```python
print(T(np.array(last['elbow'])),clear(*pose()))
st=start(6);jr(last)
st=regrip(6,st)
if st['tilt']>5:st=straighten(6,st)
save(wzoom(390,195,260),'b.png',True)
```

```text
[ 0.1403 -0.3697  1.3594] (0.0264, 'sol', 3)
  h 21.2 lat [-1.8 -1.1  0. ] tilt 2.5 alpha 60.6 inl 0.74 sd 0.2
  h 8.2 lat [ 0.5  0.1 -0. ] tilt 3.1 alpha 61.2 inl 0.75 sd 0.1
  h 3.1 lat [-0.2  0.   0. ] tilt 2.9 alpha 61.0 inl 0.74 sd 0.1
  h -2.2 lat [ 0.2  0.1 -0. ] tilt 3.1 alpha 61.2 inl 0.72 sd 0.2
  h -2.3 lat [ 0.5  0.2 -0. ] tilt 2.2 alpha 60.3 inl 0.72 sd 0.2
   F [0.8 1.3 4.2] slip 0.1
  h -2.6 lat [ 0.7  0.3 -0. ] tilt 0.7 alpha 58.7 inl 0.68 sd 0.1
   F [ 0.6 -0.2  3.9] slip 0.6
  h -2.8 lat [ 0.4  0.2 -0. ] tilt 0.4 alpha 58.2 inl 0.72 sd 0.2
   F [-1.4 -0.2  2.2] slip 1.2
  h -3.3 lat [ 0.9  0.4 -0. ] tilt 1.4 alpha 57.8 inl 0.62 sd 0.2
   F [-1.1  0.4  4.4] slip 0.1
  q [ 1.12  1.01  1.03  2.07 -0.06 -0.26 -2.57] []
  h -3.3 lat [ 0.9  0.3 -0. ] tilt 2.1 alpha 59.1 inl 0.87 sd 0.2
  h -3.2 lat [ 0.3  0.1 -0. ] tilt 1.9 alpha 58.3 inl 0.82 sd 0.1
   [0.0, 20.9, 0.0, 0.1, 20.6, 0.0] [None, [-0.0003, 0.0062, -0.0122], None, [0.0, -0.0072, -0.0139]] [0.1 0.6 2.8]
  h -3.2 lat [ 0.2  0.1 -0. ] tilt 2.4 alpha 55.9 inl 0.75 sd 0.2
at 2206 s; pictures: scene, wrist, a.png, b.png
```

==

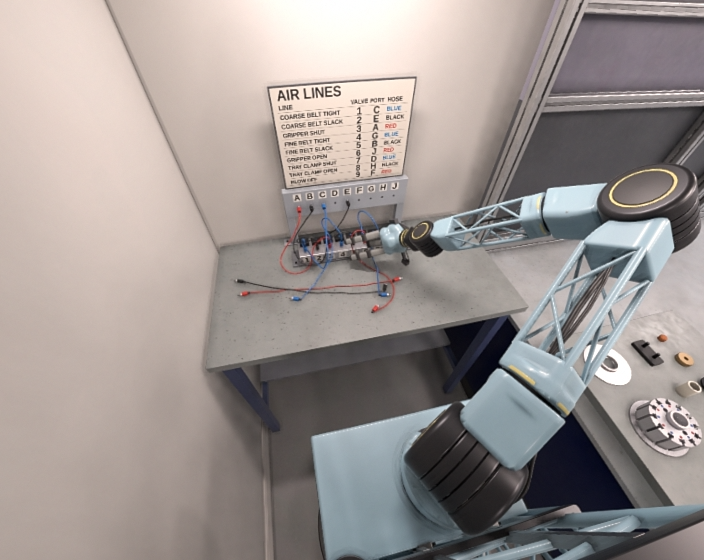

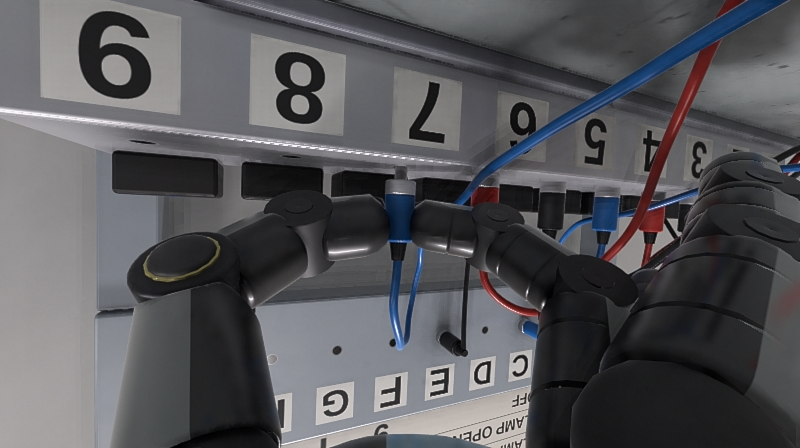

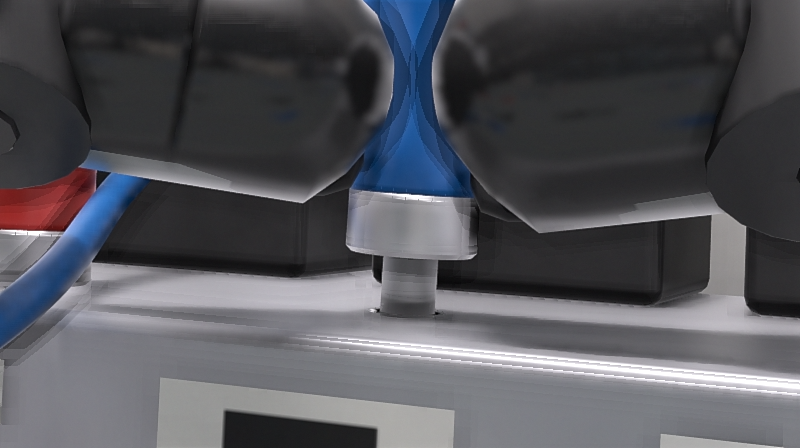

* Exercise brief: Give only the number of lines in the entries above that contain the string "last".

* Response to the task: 2